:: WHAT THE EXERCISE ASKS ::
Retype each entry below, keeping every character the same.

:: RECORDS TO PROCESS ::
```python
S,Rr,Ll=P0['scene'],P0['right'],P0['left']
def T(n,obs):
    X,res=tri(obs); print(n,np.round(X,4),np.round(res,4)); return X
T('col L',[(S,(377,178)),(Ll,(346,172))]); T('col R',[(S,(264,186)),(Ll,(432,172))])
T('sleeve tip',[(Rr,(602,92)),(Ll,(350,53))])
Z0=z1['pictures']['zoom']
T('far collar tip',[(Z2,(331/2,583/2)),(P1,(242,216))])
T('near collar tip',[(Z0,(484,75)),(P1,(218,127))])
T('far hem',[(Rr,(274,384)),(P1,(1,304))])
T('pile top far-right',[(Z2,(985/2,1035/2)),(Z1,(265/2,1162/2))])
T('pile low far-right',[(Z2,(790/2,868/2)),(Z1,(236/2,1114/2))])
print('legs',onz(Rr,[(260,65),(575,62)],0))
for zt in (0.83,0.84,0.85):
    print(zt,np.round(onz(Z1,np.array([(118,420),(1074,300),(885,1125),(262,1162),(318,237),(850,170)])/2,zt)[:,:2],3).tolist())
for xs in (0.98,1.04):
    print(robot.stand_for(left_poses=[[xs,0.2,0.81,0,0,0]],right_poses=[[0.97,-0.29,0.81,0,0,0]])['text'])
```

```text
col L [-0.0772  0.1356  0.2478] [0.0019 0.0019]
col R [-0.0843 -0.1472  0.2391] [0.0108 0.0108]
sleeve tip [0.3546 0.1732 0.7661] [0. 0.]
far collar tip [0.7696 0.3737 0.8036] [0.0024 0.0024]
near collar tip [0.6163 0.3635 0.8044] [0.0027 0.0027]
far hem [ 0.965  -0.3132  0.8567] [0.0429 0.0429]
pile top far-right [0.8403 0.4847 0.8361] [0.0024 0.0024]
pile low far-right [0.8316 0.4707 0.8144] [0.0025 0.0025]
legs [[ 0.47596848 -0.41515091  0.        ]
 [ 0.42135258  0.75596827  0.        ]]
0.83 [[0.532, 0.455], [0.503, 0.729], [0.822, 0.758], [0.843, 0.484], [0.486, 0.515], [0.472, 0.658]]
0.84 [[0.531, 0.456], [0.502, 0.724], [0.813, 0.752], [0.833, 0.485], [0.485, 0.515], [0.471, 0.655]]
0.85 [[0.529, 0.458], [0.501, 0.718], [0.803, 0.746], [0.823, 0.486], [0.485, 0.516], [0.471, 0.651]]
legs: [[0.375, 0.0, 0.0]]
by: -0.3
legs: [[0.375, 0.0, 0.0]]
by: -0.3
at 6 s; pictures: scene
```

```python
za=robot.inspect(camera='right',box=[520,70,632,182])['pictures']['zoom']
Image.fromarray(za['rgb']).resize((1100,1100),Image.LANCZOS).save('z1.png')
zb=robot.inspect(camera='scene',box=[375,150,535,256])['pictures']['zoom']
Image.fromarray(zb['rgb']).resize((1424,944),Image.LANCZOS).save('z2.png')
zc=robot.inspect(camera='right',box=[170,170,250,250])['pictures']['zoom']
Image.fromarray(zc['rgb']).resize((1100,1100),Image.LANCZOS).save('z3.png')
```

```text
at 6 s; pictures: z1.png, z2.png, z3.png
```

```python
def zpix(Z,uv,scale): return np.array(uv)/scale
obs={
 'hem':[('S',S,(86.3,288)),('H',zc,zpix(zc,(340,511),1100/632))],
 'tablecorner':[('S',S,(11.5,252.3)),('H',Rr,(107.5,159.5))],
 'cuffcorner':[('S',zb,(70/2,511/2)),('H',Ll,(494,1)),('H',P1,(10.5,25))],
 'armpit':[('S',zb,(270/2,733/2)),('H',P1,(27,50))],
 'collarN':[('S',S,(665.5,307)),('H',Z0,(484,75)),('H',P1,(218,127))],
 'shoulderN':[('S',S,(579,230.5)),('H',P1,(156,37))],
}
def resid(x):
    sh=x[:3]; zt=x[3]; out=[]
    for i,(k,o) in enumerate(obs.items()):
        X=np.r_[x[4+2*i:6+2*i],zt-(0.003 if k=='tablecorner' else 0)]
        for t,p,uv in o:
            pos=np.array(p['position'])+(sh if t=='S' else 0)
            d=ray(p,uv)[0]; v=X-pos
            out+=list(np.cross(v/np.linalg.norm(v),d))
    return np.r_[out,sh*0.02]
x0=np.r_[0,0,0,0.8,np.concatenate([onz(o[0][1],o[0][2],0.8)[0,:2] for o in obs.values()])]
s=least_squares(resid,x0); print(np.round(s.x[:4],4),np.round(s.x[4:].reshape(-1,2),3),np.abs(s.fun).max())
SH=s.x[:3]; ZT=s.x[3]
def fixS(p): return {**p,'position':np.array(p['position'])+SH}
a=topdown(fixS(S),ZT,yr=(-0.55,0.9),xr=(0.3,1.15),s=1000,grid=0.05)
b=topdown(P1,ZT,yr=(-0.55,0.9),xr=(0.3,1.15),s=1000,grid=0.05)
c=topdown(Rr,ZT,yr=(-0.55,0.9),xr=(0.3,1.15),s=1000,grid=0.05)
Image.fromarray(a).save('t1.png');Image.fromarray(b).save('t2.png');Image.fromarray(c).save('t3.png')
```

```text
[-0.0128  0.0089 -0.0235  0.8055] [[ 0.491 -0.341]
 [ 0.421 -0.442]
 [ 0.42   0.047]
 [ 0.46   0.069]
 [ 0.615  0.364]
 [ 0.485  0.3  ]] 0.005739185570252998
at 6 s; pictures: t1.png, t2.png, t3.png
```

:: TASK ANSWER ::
```python
S,Rr,Ll=P0['scene'],P0['right'],P0['left']
def T(n,obs):
    X,res=tri(obs); print(n,np.round(X,4),np.round(res,4)); return X
T('col L',[(S,(377,178)),(Ll,(346,172))]); T('col R',[(S,(264,186)),(Ll,(432,172))])
T('sleeve tip',[(Rr,(602,92)),(Ll,(350,53))])
Z0=z1['pictures']['zoom']
T('far collar tip',[(Z2,(331/2,583/2)),(P1,(242,216))])
T('near collar tip',[(Z0,(484,75)),(P1,(218,127))])
T('far hem',[(Rr,(274,384)),(P1,(1,304))])
T('pile top far-right',[(Z2,(985/2,1035/2)),(Z1,(265/2,1162/2))])
T('pile low far-right',[(Z2,(790/2,868/2)),(Z1,(236/2,1114/2))])
print('legs',onz(Rr,[(260,65),(575,62)],0))
for zt in (0.83,0.84,0.85):
    print(zt,np.round(onz(Z1,np.array([(118,420),(1074,300),(885,1125),(262,1162),(318,237),(850,170)])/2,zt)[:,:2],3).tolist())
for xs in (0.98,1.04):
    print(robot.stand_for(left_poses=[[xs,0.2,0.81,0,0,0]],right_poses=[[0.97,-0.29,0.81,0,0,0]])['text'])
```

```text
col L [-0.0772  0.1356  0.2478] [0.0019 0.0019]
col R [-0.0843 -0.1472  0.2391] [0.0108 0.0108]
sleeve tip [0.3546 0.1732 0.7661] [0. 0.]
far collar tip [0.7696 0.3737 0.8036] [0.0024 0.0024]
near collar tip [0.6163 0.3635 0.8044] [0.0027 0.0027]
far hem [ 0.965  -0.3132  0.8567] [0.0429 0.0429]
pile top far-right [0.8403 0.4847 0.8361] [0.0024 0.0024]
pile low far-right [0.8316 0.4707 0.8144] [0.0025 0.0025]
legs [[ 0.47596848 -0.41515091  0.        ]
 [ 0.42135258  0.75596827  0.        ]]
0.83 [[0.532, 0.455], [0.503, 0.729], [0.822, 0.758], [0.843, 0.484], [0.486, 0.515], [0.472, 0.658]]
0.84 [[0.531, 0.456], [0.502, 0.724], [0.813, 0.752], [0.833, 0.485], [0.485, 0.515], [0.471, 0.655]]
0.85 [[0.529, 0.458], [0.501, 0.718], [0.803, 0.746], [0.823, 0.486], [0.485, 0.516], [0.471, 0.651]]
legs: [[0.375, 0.0, 0.0]]
by: -0.3
legs: [[0.375, 0.0, 0.0]]
by: -0.3
at 6 s; pictures: scene
```

```python
za=robot.inspect(camera='right',box=[520,70,632,182])['pictures']['zoom']
Image.fromarray(za['rgb']).resize((1100,1100),Image.LANCZOS).save('z1.png')
zb=robot.inspect(camera='scene',box=[375,150,535,256])['pictures']['zoom']
Image.fromarray(zb['rgb']).resize((1424,944),Image.LANCZOS).save('z2.png')
zc=robot.inspect(camera='right',box=[170,170,250,250])['pictures']['zoom']
Image.fromarray(zc['rgb']).resize((1100,1100),Image.LANCZOS).save('z3.png')
```

```text
at 6 s; pictures: z1.png, z2.png, z3.png
```

```python
def zpix(Z,uv,scale): return np.array(uv)/scale
obs={
 'hem':[('S',S,(86.3,288)),('H',zc,zpix(zc,(340,511),1100/632))],
 'tablecorner':[('S',S,(11.5,252.3)),('H',Rr,(107.5,159.5))],
 'cuffcorner':[('S',zb,(70/2,511/2)),('H',Ll,(494,1)),('H',P1,(10.5,25))],
 'armpit':[('S',zb,(270/2,733/2)),('H',P1,(27,50))],
 'collarN':[('S',S,(665.5,307)),('H',Z0,(484,75)),('H',P1,(218,127))],
 'shoulderN':[('S',S,(579,230.5)),('H',P1,(156,37))],
}
def resid(x):
    sh=x[:3]; zt=x[3]; out=[]
    for i,(k,o) in enumerate(obs.items()):
        X=np.r_[x[4+2*i:6+2*i],zt-(0.003 if k=='tablecorner' else 0)]
        for t,p,uv in o:
            pos=np.array(p['position'])+(sh if t=='S' else 0)
            d=ray(p,uv)[0]; v=X-pos
            out+=list(np.cross(v/np.linalg.norm(v),d))
    return np.r_[out,sh*0.02]
x0=np.r_[0,0,0,0.8,np.concatenate([onz(o[0][1],o[0][2],0.8)[0,:2] for o in obs.values()])]
s=least_squares(resid,x0); print(np.round(s.x[:4],4),np.round(s.x[4:].reshape(-1,2),3),np.abs(s.fun).max())
SH=s.x[:3]; ZT=s.x[3]
def fixS(p): return {**p,'position':np.array(p['position'])+SH}
a=topdown(fixS(S),ZT,yr=(-0.55,0.9),xr=(0.3,1.15),s=1000,grid=0.05)
b=topdown(P1,ZT,yr=(-0.55,0.9),xr=(0.3,1.15),s=1000,grid=0.05)
c=topdown(Rr,ZT,yr=(-0.55,0.9),xr=(0.3,1.15),s=1000,grid=0.05)
Image.fromarray(a).save('t1.png');Image.fromarray(b).save('t2.png');Image.fromarray(c).save('t3.png')
```

```text
[-0.0128  0.0089 -0.0235  0.8055] [[ 0.491 -0.341]
 [ 0.421 -0.442]
 [ 0.42   0.047]
 [ 0.46   0.069]
 [ 0.615  0.364]
 [ 0.485  0.3  ]] 0.005739185570252998
at 6 s; pictures: t1.png, t2.png, t3.png
```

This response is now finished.